The most telling facts about any organization are its age and its market share. Because of the primary goal of having a desirable network, the younger and less established a managed care organization is the more likely group practices will successfully negotiate a contract that meets its own needs. Even when dealing with a well-established health plan with large market share, though, if the plan enters a new service area, introduces a new insurance product (eg, Medicare, Medicaid, or worker's compensation), or the group considers undertaking greater risk than is typical in that market, a group practice that fits in with the rest of the managed care organization's network will have an enhanced negotiation position.

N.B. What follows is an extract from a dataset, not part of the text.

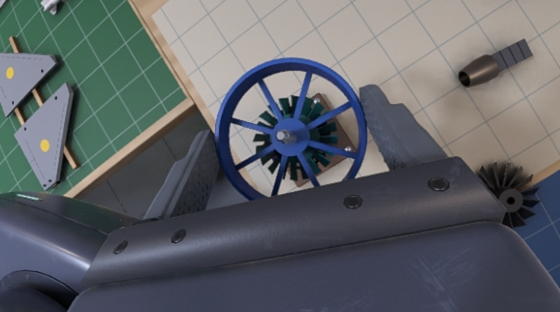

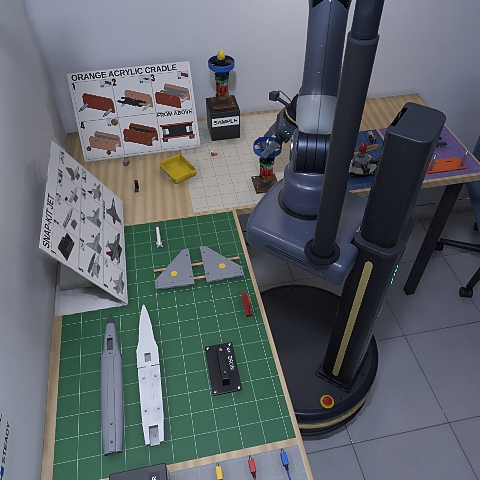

It also is important that a group practice understand its value to its potential partner in the venture. Too much anxiety about being excluded from a network can undermine a group's goals. Group practices that are clear about which issues are deal breakers can better convey strength in negotiations.
Contract Provisions
The most important clause in a contract is, of course, the compensation arrangement. Whether a group practice is taking discounted fee-for-service, capitation only for primary care, capitation for specialty carve-out arrangements, extended risk including capitation that encompasses ancillary services (eg, laboratory and radiology), or a full-risk contract that includes risk for facility services (eg, hospitals or ambulatory surgery centers) and potentially for a continuum of care, the practice needs valid data to be able to negotiate. The data offered by managed care organizations about their experience with the scope of services or utilization assumptions often are difficult to validate.

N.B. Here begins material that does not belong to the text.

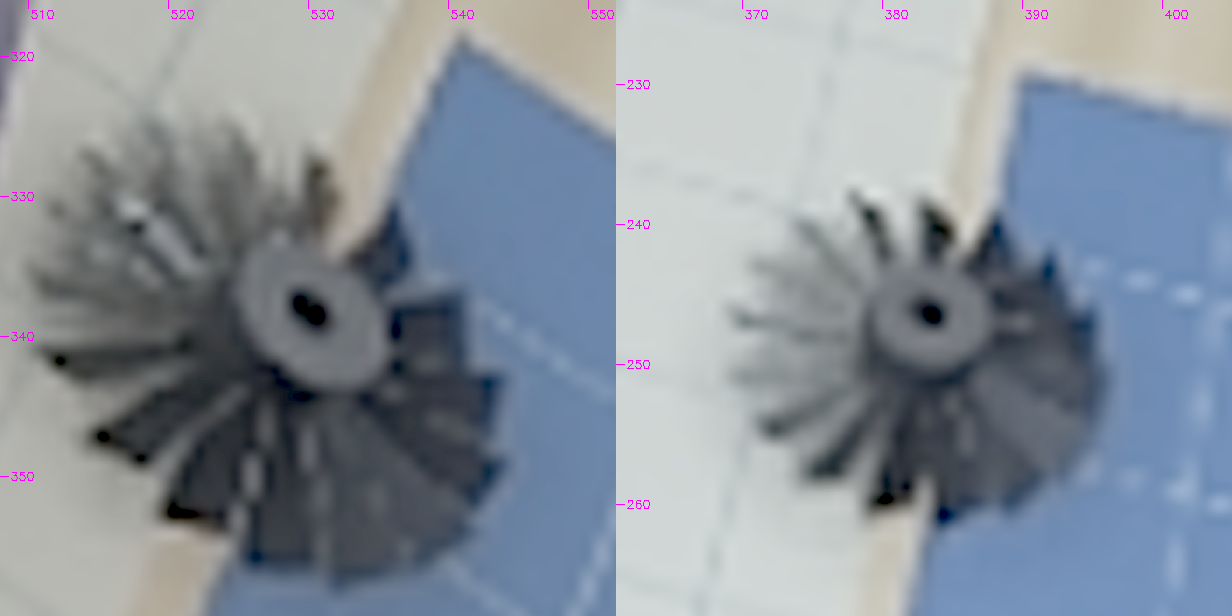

Group practices, therefore, should negotiate protective devices, such as assuming broader risk only after a specified number of lives, or risk band, has been assigned to the group. If a managed care organization is moving from fee-for-service compensation to capitation for a carveout, the group should negotiate fee-for-service equivalents for services provided in case, for example, unexpectedly low numbers of patients join the group's panel, particularly in the first year. Above all, contracts should include a provision to renegotiate the compensation provision based on actual events.
Group practices also should be realistically self-critical in evaluating their ability to fulfill the contract terms. Meeting appointment time frames, managing triage and authorizations in a gatekeeper arrangement, and employing nonphysician personnel (eg, nurse practitioners, physician assistants, nurse midwives, and even case managers) are issues that group practices should assess carefully before signing a contract covering such practices.
It is essential to define the scope of the financial risk to be assumed. Group practices should ensure that contracts specify what is included and what is excluded in the capitation rate, whether primary, care physicians also may function as specialists, what controls are in place for those roles, when stop-loss coverage is triggered, and where such coverage is defined.